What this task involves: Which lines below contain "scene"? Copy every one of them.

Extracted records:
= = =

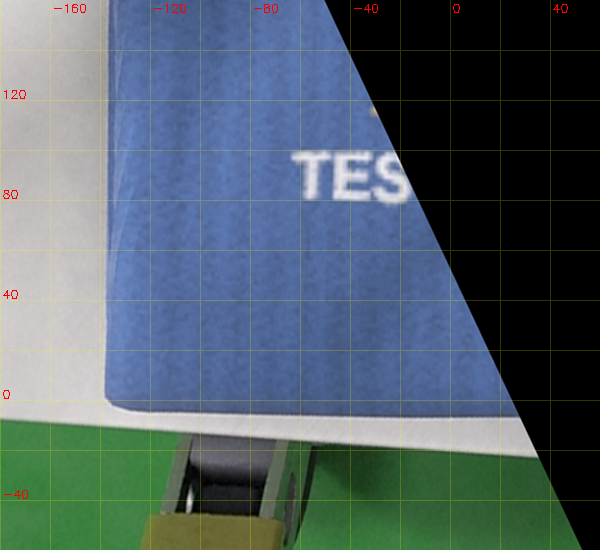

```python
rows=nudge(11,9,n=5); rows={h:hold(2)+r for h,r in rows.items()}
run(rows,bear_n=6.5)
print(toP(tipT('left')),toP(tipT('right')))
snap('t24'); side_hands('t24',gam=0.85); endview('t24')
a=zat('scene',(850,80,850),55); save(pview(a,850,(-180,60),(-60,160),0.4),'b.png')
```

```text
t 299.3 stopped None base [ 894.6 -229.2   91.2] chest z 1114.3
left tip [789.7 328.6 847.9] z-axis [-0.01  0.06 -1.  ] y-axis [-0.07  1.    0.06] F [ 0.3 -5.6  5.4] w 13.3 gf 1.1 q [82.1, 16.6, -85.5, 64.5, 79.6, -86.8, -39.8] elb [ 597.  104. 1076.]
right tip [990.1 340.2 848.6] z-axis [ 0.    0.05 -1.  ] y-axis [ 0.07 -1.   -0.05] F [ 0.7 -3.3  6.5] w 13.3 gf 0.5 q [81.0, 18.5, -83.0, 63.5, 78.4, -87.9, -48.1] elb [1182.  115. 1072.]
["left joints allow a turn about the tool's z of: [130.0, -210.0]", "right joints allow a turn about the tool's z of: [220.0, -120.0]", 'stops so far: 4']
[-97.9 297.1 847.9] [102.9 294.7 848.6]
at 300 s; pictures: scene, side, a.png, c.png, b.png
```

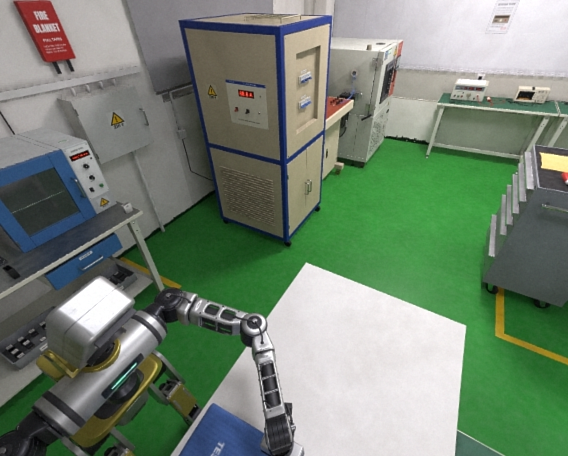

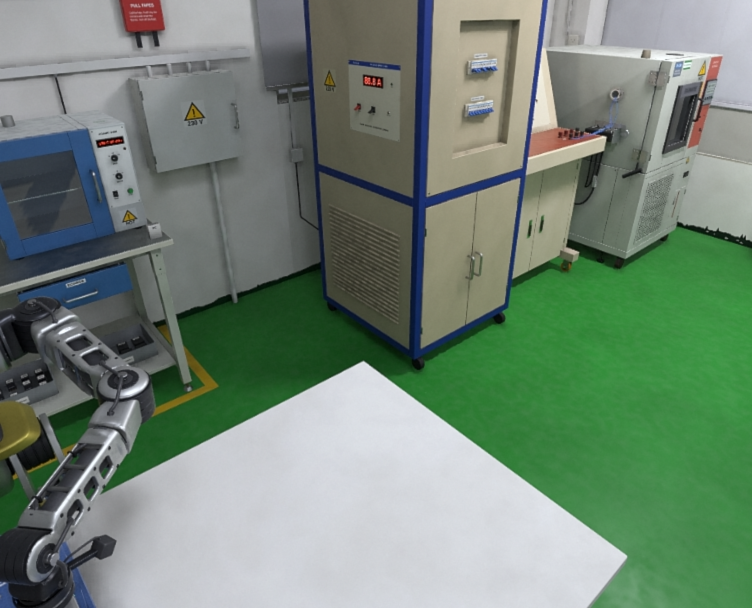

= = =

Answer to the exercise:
a=zat('scene',(850,80,850),55); save(pview(a,850,(-180,60),(-60,160),0.4),'b.png')
at 300 s; pictures: scene, side, a.png, c.png, b.png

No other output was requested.